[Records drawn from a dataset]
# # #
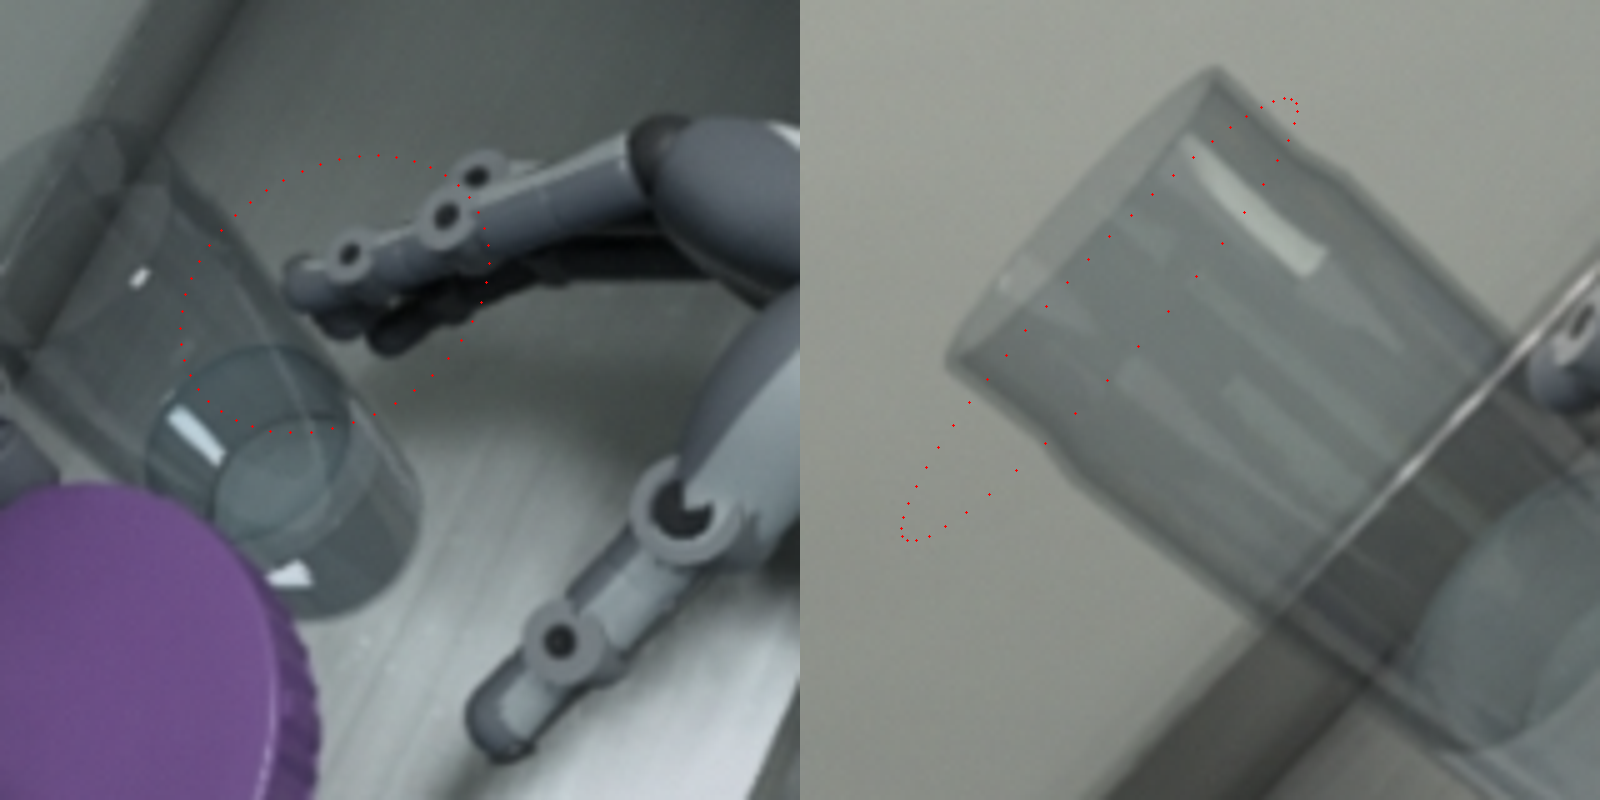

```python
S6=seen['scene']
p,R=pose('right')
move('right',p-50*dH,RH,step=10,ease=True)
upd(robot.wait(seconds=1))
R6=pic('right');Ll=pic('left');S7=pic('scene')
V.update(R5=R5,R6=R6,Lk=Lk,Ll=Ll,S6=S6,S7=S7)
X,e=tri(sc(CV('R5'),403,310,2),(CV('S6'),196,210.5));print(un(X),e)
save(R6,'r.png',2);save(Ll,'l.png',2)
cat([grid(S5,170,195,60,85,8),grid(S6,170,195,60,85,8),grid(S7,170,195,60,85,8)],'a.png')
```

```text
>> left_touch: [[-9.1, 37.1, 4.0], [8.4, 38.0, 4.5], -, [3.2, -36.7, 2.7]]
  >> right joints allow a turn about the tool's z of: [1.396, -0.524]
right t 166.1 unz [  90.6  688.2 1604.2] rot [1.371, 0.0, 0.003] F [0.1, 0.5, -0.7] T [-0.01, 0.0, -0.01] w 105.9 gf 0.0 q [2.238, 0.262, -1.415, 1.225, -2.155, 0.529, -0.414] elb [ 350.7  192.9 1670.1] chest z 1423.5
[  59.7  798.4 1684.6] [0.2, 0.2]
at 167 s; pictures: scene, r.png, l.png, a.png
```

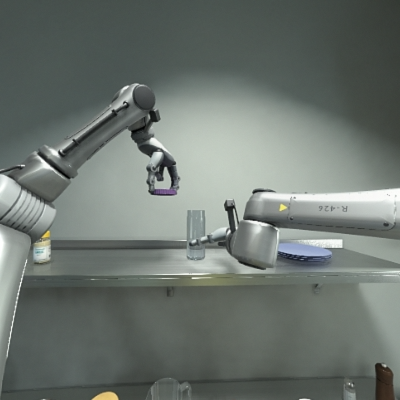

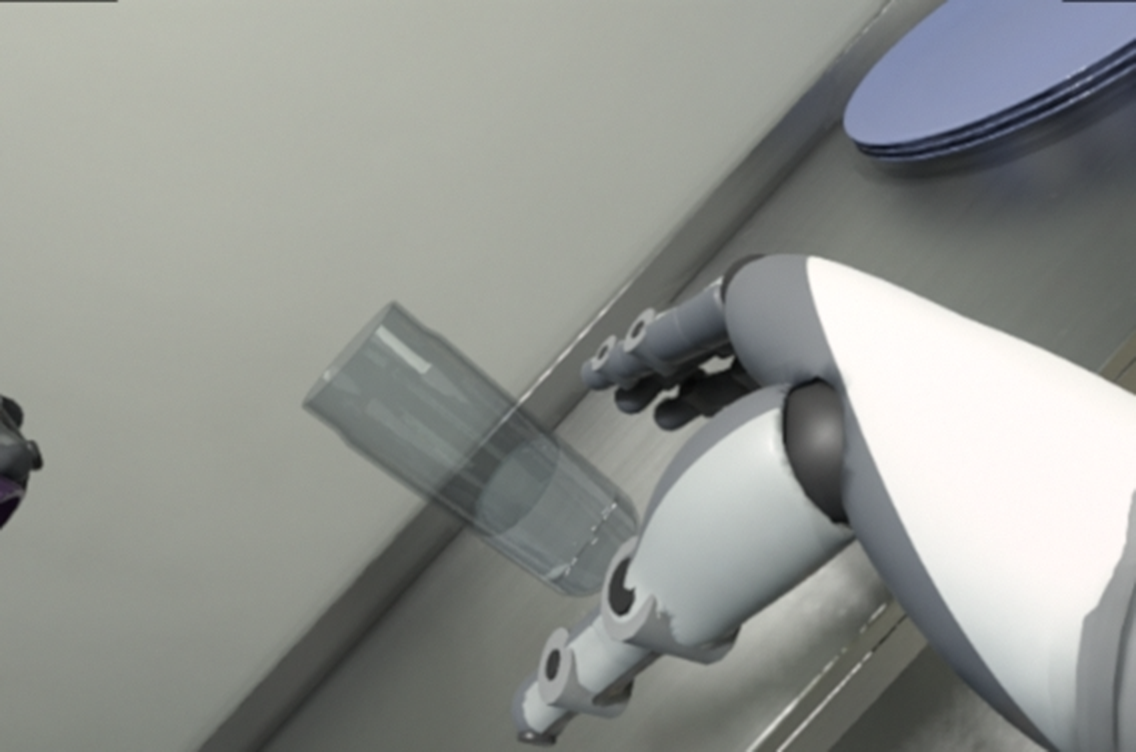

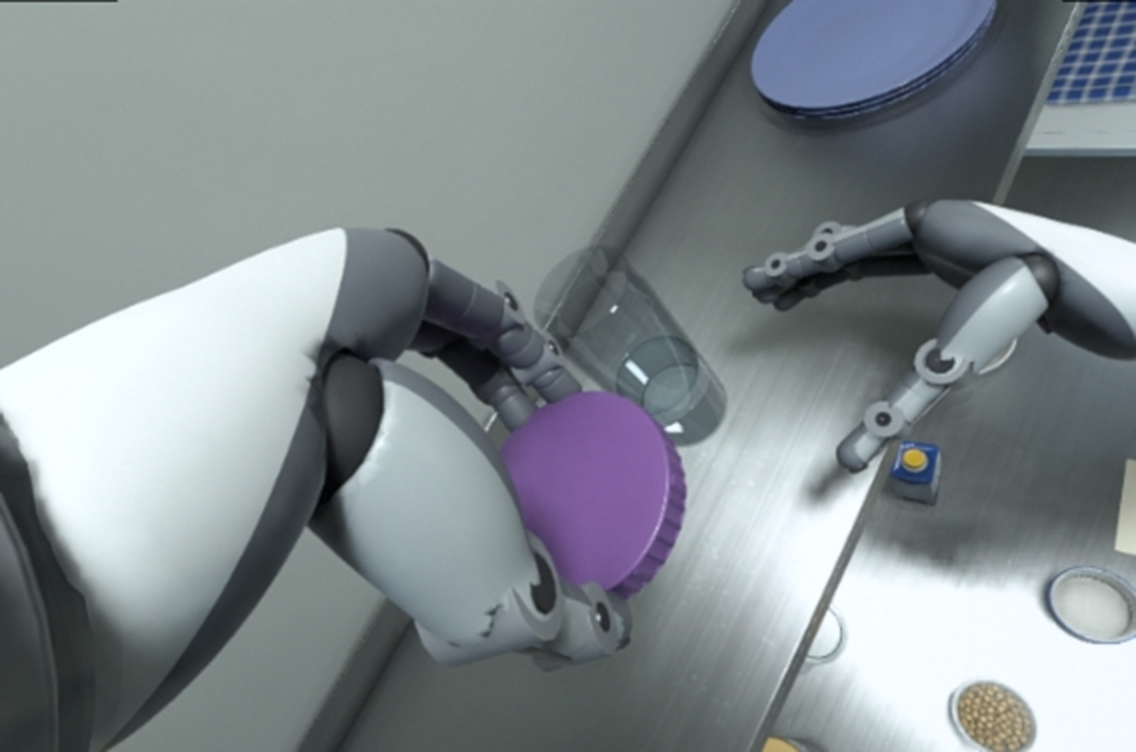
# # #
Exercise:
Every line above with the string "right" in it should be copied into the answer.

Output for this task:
p,R=pose('right')
move('right',p-50*dH,RH,step=10,ease=True)
R6=pic('right');Ll=pic('left');S7=pic('scene')
  >> right joints allow a turn about the tool's z of: [1.396, -0.524]
right t 166.1 unz [  90.6  688.2 1604.2] rot [1.371, 0.0, 0.003] F [0.1, 0.5, -0.7] T [-0.01, 0.0, -0.01] w 105.9 gf 0.0 q [2.238, 0.262, -1.415, 1.225, -2.155, 0.529, -0.414] elb [ 350.7  192.9 1670.1] chest z 1423.5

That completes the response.